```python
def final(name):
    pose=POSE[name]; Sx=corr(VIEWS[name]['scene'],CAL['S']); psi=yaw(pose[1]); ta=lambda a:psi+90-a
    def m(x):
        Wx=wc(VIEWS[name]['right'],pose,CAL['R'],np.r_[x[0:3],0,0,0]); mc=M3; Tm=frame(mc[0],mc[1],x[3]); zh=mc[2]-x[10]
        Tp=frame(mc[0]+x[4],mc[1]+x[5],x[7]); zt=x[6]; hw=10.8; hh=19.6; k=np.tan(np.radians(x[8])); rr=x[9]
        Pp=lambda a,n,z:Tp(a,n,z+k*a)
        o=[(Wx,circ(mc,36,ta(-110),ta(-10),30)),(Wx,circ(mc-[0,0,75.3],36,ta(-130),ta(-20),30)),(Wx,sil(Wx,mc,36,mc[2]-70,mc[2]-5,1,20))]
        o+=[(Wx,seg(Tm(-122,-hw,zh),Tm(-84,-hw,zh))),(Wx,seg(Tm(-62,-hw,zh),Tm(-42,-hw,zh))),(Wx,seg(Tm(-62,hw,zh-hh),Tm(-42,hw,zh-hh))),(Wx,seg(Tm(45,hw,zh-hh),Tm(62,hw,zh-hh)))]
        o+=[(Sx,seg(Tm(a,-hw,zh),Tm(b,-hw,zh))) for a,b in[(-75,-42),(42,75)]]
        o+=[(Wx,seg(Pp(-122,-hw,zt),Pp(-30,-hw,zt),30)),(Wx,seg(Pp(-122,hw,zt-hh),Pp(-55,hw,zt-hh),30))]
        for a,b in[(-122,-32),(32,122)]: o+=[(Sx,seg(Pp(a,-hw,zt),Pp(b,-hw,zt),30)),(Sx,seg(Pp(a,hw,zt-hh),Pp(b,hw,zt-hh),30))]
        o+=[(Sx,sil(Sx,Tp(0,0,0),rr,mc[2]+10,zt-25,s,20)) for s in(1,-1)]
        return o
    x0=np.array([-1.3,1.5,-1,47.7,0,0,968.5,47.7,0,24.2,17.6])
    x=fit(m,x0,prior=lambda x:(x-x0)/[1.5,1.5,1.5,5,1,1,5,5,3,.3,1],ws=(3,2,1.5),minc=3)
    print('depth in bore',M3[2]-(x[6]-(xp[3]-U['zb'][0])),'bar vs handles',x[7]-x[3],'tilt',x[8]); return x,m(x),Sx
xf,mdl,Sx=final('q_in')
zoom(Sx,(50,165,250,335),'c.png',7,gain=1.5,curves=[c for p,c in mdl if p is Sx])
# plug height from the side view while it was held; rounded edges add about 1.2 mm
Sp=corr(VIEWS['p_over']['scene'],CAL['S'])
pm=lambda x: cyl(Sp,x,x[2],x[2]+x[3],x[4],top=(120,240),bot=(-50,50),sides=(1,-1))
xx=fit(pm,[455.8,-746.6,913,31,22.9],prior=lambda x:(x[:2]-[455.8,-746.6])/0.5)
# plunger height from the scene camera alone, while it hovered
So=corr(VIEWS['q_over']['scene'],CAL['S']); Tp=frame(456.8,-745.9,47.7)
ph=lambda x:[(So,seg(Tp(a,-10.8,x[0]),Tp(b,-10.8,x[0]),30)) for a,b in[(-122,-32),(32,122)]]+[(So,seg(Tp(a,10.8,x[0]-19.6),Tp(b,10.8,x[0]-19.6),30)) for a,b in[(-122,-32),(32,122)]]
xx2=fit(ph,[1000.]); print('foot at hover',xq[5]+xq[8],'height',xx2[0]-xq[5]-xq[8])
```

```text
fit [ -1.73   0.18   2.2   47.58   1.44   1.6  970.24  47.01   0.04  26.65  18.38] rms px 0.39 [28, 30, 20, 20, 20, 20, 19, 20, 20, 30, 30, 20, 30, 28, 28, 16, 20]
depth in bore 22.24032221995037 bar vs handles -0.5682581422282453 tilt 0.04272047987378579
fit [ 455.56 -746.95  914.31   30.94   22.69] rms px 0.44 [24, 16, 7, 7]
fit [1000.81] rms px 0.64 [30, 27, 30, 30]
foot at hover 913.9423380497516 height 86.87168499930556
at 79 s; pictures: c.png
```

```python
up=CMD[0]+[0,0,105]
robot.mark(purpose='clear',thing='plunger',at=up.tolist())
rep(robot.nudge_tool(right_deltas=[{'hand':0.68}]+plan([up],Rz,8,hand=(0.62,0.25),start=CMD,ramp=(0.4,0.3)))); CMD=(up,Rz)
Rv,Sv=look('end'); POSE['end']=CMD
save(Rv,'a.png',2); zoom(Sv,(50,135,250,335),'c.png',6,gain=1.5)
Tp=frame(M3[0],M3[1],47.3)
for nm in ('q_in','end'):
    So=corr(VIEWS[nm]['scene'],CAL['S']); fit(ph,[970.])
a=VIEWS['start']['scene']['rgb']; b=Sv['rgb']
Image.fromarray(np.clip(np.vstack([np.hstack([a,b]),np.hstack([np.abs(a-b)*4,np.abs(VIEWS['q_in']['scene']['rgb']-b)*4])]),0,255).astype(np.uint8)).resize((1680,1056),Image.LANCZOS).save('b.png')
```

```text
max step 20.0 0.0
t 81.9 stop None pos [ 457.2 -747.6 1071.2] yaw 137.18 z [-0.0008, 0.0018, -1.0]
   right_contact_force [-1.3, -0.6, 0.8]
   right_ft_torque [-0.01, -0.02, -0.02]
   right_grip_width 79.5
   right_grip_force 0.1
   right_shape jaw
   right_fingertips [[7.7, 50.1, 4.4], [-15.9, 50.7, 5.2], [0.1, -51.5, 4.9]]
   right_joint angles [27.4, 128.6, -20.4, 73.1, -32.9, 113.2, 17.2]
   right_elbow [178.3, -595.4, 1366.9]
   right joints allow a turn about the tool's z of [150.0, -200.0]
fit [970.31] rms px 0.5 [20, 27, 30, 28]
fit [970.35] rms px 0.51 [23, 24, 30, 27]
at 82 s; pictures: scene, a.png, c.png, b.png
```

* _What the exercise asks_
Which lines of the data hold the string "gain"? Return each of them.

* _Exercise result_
zoom(Sx,(50,165,250,335),'c.png',7,gain=1.5,curves=[c for p,c in mdl if p is Sx])
save(Rv,'a.png',2); zoom(Sv,(50,135,250,335),'c.png',6,gain=1.5)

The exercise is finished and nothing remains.